I think targeting December 28th would be good – it’s pretty much right in between Christmas and New Year’s so probably one of the lowest points in terms of contributions starting.
Largely I don’t think a time matters that much since once the tooling is ready we’ll pull down the compiler, run it, and then as per normal land a PR that switches it on.
Hmm… and that would presumably be the same for https://github.com/rust-lang/rust/pull/53654 and possibly switching to rust 2018 within the compiler? Do you forsee doing those things at the same time?
One sentiment I hadn’t seen mentioned is that running rustfmt on the entire repository is going to be a real pain for any large in-progress pull requests (I’m a little biased here). The code in the compiler currently follows a variety of conventions, so there are going to be a lot of changes, which are not going to be convenient to rebase on top of. I’m not sure what the solution to this is (maybe a longer adjustment period to give authors a change to push such PRs over the line?), but it’s worth pointing out.
Has anybody ever seen negative diffs from rustfmt?
It eats so much space
Line lengths are not respected - even if the line fits into 100 characters perfectly it's still broken.
Many formatting choices are very different from what was used in rustc previously.
Perhaps rustfmt config needs to be tweaked to use "One True Line Length" instead of "one length for wrapping this, another shorter length for wrapping that"?
I'd also change the config to make formatting closer to what was used previously.
I guess it's a necessary evil to keep the formatting consistent, but (despite maybe sounding silly) I'm very unhappy that code I'm working on has to go through this, and I'll enjoy working on code less and will have less motivation if the code looks that much different from what I'd personally write.
Without regard to the specifics here, I have similar problems with auto-formatters that use different measures of “appropriateness” than those that I do personally.
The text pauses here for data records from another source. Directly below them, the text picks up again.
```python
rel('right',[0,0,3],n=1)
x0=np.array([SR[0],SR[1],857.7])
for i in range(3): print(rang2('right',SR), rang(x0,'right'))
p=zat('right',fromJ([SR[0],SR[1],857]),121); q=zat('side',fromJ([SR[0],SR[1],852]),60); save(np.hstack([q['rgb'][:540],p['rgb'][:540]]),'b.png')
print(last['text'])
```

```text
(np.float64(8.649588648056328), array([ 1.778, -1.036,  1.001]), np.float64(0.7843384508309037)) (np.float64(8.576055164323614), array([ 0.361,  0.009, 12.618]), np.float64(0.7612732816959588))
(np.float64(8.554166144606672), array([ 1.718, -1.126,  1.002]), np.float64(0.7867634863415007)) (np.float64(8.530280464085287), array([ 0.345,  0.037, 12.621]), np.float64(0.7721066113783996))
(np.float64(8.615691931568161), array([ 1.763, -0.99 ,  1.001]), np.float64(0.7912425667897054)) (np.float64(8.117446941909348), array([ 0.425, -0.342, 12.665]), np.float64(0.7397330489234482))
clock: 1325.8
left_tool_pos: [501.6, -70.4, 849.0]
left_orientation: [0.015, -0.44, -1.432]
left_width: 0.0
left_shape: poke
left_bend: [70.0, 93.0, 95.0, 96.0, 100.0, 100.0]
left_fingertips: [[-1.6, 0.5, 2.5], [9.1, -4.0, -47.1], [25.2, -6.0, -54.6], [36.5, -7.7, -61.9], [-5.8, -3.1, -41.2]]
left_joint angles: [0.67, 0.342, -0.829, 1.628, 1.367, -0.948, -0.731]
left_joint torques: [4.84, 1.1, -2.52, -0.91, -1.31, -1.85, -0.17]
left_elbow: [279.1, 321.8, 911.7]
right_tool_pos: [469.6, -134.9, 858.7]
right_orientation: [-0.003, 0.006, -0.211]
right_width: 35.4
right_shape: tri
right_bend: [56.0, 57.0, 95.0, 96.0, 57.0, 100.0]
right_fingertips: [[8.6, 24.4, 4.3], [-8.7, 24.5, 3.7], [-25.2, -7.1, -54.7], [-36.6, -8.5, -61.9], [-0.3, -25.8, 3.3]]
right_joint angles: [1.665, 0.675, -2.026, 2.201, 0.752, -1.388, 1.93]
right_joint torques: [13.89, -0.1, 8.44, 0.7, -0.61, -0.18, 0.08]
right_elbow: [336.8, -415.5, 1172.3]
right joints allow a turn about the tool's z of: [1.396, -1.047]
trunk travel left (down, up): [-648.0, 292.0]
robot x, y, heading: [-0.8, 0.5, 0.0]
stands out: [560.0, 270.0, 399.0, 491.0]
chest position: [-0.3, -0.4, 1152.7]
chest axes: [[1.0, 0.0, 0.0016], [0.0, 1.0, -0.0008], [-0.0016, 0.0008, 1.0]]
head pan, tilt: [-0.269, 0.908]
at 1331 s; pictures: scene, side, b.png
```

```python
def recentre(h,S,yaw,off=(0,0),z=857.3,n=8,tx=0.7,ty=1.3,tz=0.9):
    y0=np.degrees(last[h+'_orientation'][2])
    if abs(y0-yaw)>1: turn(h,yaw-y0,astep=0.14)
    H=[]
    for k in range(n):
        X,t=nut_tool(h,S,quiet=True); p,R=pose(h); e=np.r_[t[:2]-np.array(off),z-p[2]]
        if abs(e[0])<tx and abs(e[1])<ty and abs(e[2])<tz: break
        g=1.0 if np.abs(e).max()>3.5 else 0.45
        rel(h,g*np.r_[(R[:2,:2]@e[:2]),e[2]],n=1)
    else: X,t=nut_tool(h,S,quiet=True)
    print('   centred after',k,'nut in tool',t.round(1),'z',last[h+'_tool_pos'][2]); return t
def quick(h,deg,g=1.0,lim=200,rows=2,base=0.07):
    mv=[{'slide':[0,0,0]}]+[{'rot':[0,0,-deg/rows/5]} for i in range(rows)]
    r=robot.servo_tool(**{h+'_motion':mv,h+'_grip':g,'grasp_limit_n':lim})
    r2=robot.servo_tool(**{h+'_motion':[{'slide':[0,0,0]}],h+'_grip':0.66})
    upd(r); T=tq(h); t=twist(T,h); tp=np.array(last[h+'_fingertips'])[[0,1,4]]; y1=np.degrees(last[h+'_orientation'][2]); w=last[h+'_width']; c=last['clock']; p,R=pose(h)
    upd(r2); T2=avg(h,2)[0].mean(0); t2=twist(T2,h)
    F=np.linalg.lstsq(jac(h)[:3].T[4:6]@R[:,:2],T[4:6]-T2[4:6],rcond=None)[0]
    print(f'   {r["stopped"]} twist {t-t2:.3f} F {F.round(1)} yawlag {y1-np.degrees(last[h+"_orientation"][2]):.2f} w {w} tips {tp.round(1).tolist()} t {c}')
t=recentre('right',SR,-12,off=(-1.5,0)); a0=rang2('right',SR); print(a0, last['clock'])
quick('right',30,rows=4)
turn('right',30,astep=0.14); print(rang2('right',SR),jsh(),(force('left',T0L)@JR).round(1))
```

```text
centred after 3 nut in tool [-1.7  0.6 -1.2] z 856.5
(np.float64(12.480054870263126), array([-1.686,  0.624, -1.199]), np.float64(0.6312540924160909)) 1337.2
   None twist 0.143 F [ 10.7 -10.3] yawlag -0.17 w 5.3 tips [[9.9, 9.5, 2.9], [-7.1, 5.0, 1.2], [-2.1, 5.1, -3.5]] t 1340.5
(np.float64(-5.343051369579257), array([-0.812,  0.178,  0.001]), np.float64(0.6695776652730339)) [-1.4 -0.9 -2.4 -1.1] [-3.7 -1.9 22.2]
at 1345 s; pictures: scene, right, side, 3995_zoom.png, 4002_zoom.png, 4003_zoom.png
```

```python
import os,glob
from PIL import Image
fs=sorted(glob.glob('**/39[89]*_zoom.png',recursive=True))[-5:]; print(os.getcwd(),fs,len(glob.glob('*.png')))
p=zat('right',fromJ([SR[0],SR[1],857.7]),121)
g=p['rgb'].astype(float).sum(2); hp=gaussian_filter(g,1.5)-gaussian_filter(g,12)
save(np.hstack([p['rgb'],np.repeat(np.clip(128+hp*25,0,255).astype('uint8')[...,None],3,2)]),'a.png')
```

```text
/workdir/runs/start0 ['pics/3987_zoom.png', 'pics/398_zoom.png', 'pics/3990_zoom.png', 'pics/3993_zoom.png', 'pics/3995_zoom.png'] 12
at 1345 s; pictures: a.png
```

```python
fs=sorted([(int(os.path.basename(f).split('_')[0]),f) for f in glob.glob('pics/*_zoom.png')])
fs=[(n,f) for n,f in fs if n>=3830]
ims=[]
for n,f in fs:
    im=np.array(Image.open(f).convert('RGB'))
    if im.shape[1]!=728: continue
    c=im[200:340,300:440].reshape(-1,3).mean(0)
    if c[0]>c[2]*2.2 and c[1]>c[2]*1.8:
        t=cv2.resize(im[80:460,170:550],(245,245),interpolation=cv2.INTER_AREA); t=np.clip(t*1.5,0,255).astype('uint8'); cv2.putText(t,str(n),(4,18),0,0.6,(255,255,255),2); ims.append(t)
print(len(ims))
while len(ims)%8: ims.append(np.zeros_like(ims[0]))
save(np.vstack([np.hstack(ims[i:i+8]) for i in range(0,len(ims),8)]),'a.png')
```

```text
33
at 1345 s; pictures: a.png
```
It’s probably a necessary burden for projects that have many concurrent maintainers, but it is painful for those of us who have preferred code rendering styles that differ from the community consensus.
-Ok(s) => if s == "true" { "y" } else { "n" },
+Ok(s) => {
+ if s == "true" {
+ "y"
+ } else {
+ "n"
+ }
+}
It’s just rustfmt not respecting line lengths.
Remember how the conditional operator “cond ? if_yes : if_no” was always rejected because "if is already an expression"? With formatting like this that just sounds like mockery in retrospect.
The style team already had that discussion and agreed that that kind of ifshould be on one line; I think that’s interacting badly with the rules regarding what kind of expression can comprise a one-line match arm.
We never did settle on a complete solution for when rules overlap.
I have a similar dislike of the lack of vertical density that rustfmt will create. Unfortunately most of the configuration options that can make this better are unstable.
Fortunately, this is not an issue for rustc codebase.
EDIT: Actually, I'm not sure in this. What version of rustfmt should be used exactly? Does rustfmt have an analogue of RUSTC_BOOTSTRAP=1?
If it's indeed solvable with one line in config, that would be great!
I'll check what difference it makes on rustc code.